THE CAINE MUTINY

The American public really went overboard for this story in the early 1950s.  It started off as a bestselling Pulitzer Prize-winning novel in 1952, then it was adapted first into a play in 1953, then into this film in 1954 (which was nominated for several Oscars), as well as a TV film in 1955.

It's hard to judge the quality of the novel from what we have here, which is a highly condensed version which concentrates on the character of Lieutenant Commander Queeg, played by Humphrey Bogart.

Getting the cooperation of the US Navy was time-consuming given that (understandably) they weren't keen on the idea of a fictional madman as captain of a US navy vessel in World War 2, so the screenplay equivocates as to whether Queeg is a mentally ill paranoid or merely someone suffering from battle fatigue. 

And the film also goes out of its way to emphasise that the US Navy had never experienced a mutiny.

Bogart received his third and final Oscar nomination for his performance which is fair enough even if it's a pale imitation of a similar one he had already delivered in a much better film, 'The Treasure of the Sierra Madre'.

Not that this is a bad film.  The screenplay does a good job of converting what sounds like a sprawling novel into a tight drama, which Edward Dmytryk directs competently.   

That being said I can't say that it's all that compelling.  It doesn't help that the USS Caine is a rust bucket that doesn't seem to be contribuitng much to the war effort.  There's a somewhat baffling scene (to me anyway) where Queeg displays cowardice when the Caine is escorting some landing craft as part of an invasion of a small Pacific island.  The scene is so lowkey that I thought it might be a training exercise.

The other problem is that the second-in-command Maryk is a dull character played by a dull actor (Van Johnson) so that there is no great dramatic tension in their confrontations (we're certainly not in 'Crimson Tide' territory in this respect).

The most interesting character besides Queeg is Keefer, the third-in-command, who is a bit of an intellectual (he's writing a novel in his spare time) and who is never short of a flippant wisecrack.

He comes out of this tale as the villain because he fails to fully back Maryk at his court-martial.
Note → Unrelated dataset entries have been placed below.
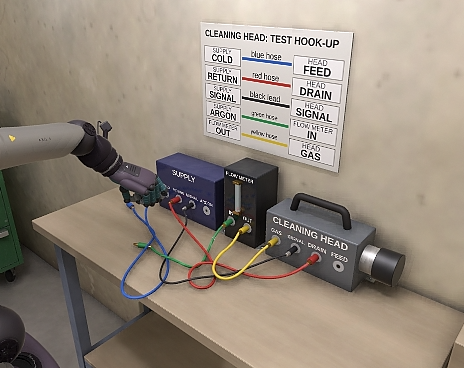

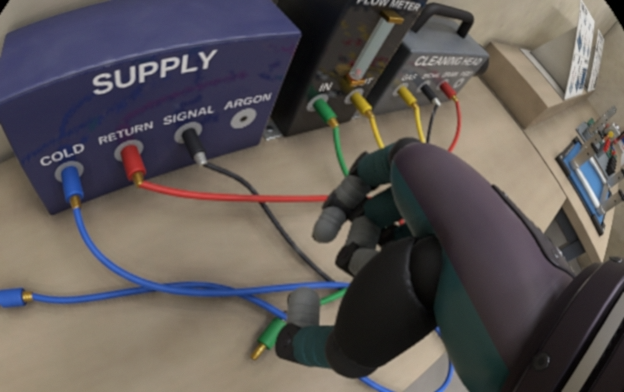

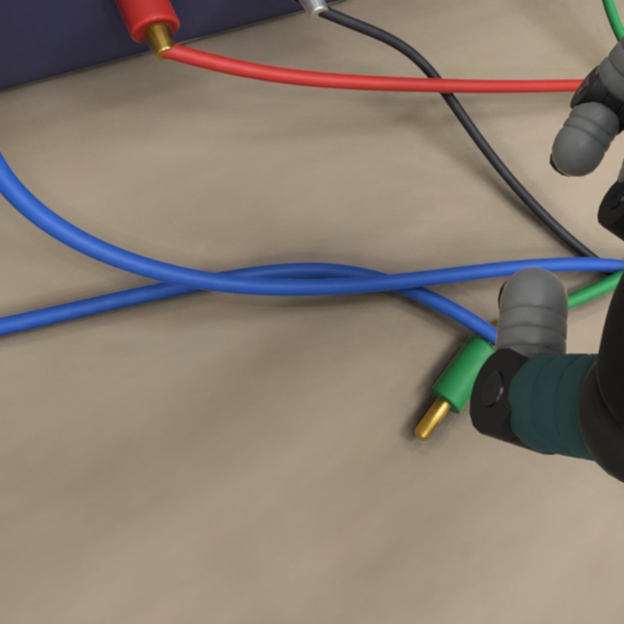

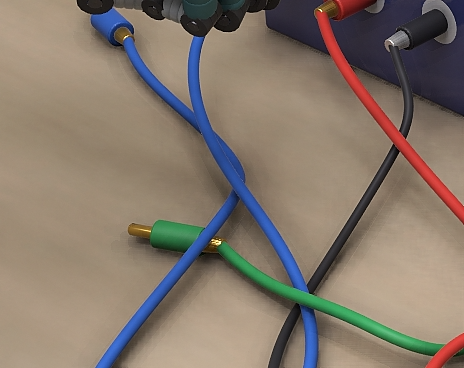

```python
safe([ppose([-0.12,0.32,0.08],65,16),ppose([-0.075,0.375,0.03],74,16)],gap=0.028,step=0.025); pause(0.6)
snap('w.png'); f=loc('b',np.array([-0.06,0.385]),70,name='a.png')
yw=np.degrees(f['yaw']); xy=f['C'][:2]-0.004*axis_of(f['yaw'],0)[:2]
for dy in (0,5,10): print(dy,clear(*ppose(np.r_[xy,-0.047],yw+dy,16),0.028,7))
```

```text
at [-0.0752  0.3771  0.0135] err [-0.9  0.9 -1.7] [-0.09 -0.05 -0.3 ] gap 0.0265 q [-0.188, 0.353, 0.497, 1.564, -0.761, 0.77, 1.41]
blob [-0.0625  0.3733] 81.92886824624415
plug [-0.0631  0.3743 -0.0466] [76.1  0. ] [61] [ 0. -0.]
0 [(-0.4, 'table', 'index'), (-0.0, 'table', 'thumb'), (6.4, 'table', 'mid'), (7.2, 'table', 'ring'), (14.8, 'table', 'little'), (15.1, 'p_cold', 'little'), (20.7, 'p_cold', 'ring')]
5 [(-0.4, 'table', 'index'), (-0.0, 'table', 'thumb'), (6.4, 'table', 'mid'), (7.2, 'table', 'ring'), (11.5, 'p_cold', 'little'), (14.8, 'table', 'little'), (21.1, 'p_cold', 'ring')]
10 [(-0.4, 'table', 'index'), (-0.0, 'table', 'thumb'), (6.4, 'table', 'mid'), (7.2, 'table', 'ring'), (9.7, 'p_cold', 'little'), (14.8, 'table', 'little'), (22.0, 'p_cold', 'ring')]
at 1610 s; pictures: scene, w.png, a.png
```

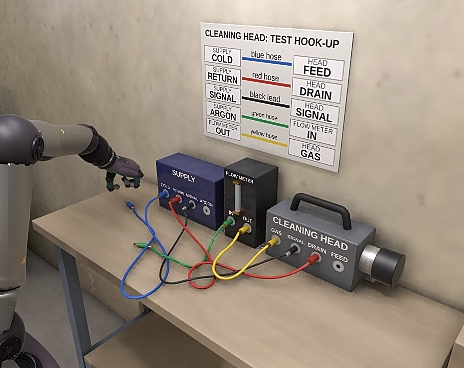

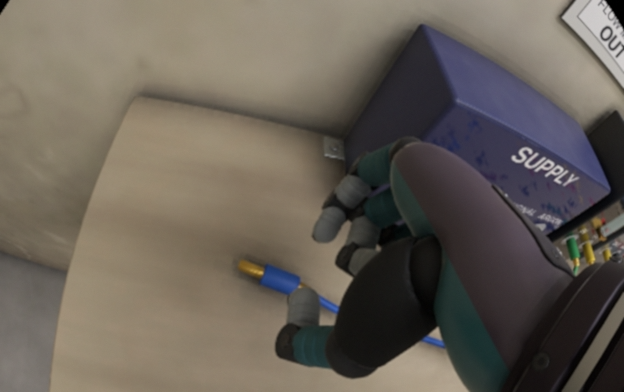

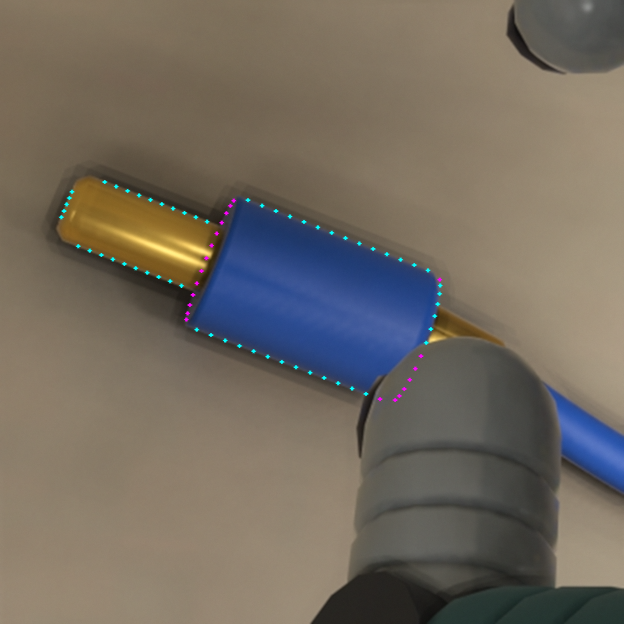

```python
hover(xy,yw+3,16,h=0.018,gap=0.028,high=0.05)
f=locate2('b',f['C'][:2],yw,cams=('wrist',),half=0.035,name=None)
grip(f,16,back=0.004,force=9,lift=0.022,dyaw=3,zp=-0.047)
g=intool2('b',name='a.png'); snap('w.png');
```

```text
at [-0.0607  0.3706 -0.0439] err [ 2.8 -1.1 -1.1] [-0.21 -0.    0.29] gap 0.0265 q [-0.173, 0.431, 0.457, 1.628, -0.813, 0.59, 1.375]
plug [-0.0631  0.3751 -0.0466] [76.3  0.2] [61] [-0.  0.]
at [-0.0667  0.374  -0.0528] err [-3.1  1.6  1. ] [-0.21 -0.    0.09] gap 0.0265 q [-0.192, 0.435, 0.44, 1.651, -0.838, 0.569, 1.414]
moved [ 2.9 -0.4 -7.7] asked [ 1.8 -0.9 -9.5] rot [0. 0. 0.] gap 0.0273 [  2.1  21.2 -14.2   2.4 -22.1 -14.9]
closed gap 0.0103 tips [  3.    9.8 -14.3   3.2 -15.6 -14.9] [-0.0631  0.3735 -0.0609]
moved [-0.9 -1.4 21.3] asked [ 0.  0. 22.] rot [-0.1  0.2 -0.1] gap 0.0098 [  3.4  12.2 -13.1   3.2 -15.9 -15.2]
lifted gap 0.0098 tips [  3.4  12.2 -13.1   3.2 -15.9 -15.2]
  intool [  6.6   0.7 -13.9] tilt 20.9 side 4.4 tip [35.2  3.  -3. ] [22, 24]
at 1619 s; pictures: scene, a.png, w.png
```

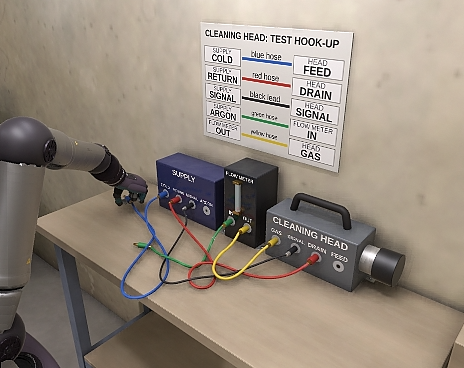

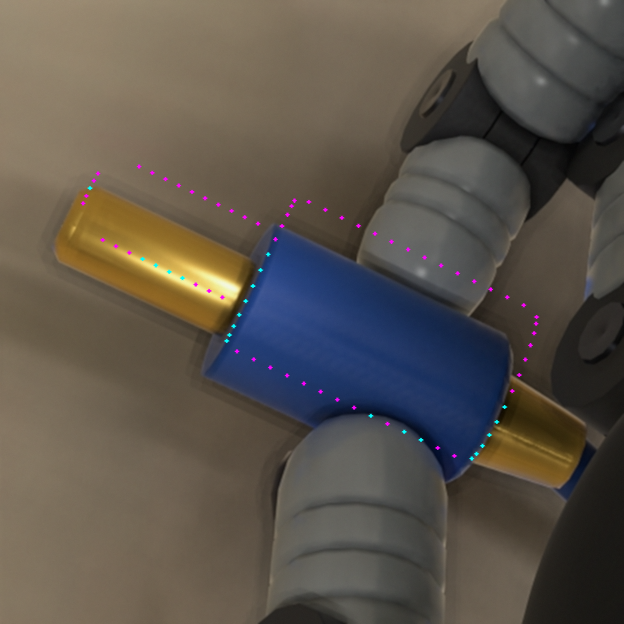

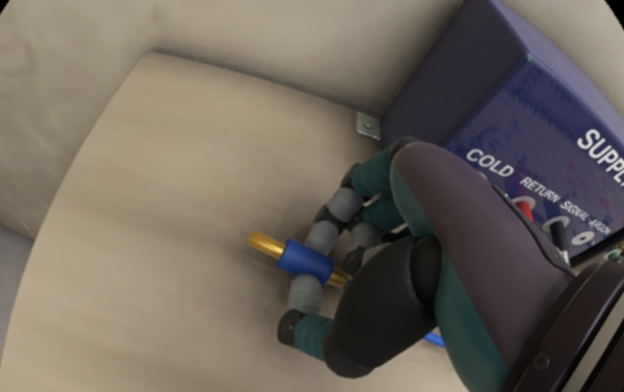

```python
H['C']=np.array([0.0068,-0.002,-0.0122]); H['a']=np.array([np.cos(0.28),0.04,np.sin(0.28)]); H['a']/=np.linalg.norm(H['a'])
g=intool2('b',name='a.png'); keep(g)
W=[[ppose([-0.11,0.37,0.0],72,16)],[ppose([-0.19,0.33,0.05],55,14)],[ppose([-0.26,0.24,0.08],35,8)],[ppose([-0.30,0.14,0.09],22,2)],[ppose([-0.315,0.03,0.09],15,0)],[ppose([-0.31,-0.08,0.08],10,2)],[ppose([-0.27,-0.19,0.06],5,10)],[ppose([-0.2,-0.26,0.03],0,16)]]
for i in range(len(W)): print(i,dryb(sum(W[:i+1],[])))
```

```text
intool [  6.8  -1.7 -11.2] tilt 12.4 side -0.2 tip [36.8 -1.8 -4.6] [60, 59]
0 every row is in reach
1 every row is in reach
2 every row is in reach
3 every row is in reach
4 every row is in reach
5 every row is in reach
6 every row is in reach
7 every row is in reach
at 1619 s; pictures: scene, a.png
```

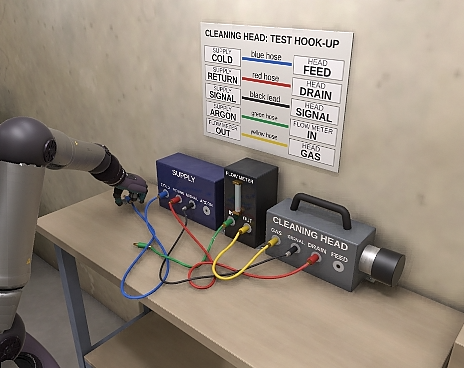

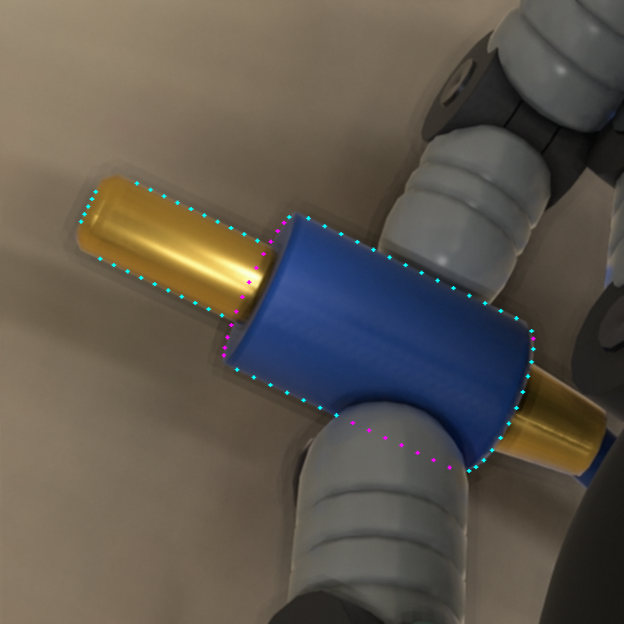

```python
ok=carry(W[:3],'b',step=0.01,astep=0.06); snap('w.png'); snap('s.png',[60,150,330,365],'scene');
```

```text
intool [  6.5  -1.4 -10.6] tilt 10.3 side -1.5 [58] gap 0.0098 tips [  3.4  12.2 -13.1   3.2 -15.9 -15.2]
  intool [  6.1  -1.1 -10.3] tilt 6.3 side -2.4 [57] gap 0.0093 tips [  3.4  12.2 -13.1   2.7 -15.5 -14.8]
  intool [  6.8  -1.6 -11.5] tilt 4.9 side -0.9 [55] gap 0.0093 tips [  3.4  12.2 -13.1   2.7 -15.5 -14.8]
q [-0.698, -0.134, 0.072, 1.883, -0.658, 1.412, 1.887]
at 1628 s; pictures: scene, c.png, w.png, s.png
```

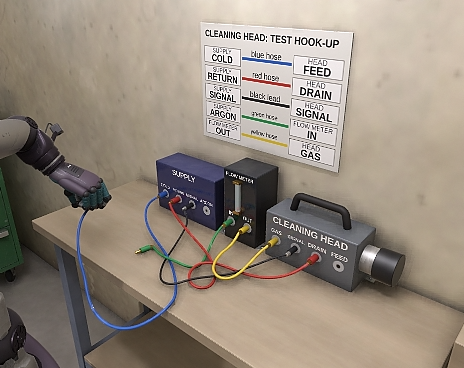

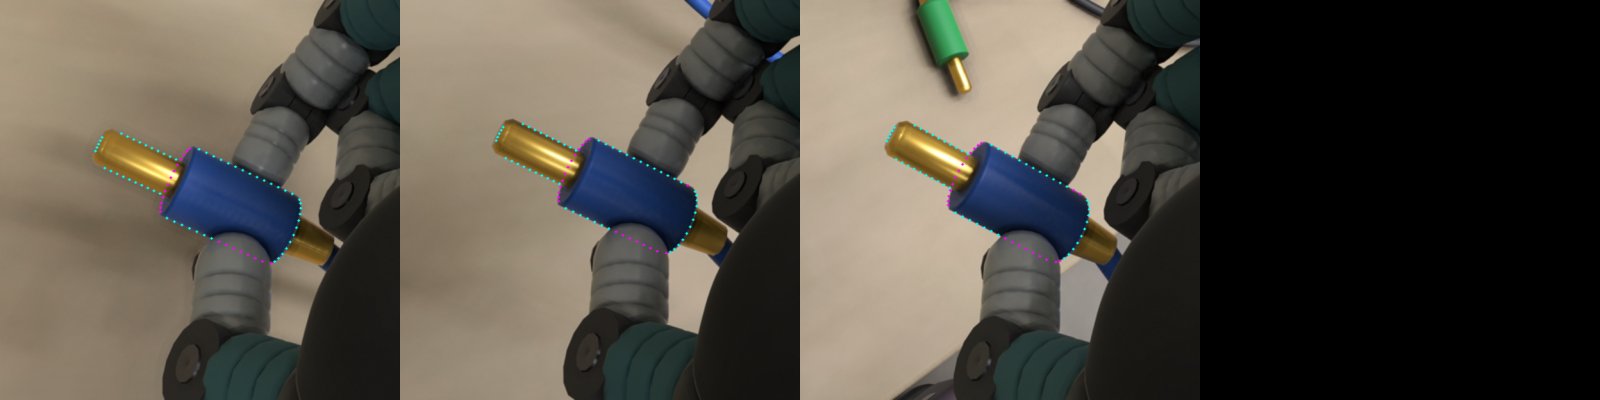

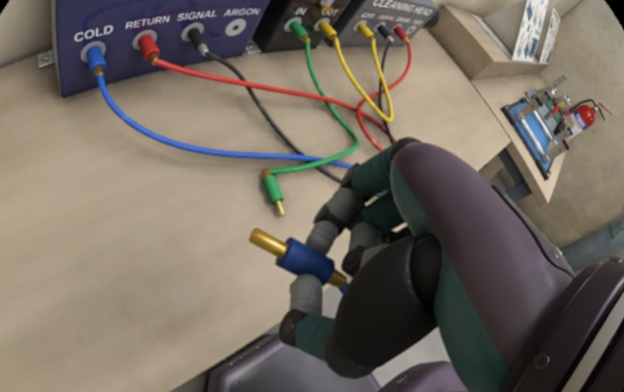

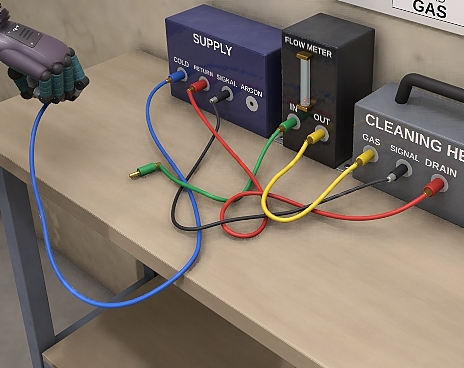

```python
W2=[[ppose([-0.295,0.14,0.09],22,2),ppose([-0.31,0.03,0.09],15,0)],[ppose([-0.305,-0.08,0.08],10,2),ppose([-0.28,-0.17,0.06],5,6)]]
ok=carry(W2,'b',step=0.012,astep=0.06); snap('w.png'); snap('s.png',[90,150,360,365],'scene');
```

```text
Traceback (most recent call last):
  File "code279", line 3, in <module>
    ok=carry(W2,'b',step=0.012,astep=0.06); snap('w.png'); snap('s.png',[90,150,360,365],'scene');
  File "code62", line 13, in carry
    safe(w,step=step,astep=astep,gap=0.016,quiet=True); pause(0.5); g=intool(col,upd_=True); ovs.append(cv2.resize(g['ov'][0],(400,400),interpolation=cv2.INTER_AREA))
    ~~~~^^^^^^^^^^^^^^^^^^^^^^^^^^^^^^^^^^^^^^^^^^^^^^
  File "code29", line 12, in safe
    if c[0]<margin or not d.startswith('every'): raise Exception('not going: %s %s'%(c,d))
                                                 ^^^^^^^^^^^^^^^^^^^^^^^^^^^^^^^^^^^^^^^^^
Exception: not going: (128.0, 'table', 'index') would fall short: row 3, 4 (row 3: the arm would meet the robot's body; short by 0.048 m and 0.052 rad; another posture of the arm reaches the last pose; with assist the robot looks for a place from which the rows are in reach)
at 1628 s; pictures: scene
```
As one of life's contrarians I beg to differ.  After all, he is the first to realise that Queeg is unfit to command, and if it wasn't for him sharing this observation with Maryk the chances are that Maryk wouldn't relieve Queeg of command during the typhoon that hits them, in which case the Caine would almost certainly have foundered.

Keefer is played by Fred MacMurray.  I'm as big a fan of his as anyone (how could I not be, given that he features prominently in two of my favourite Billy Wilder films, 'The Apartment' and 'Double Indemnity') but here I feel he is miscast (sorry Fred, but I don't buy you as a budding author and all-round smart Alec).

I'm a sucker for any courtroom drama so I enjoyed the court-martial scenes which are well constructed.  The climactic moment when Queeg loses self-control and thereby incriminates himself of course brings to mind 'A Few Good Men' where Jack Nicholson's character does very much the same thing.   

A couple of times in the film it is intimated that the penalty for committing mutiny is death by hanging, which I found shocking.  I know that mutiny is not the sort of thing to be treated lightly but even so.  Thankfully in José Ferrer, Maryk has a highly effective defence lawyer.

So this is some way from being a top-notch Bogart film, but it is certainly a watchable one.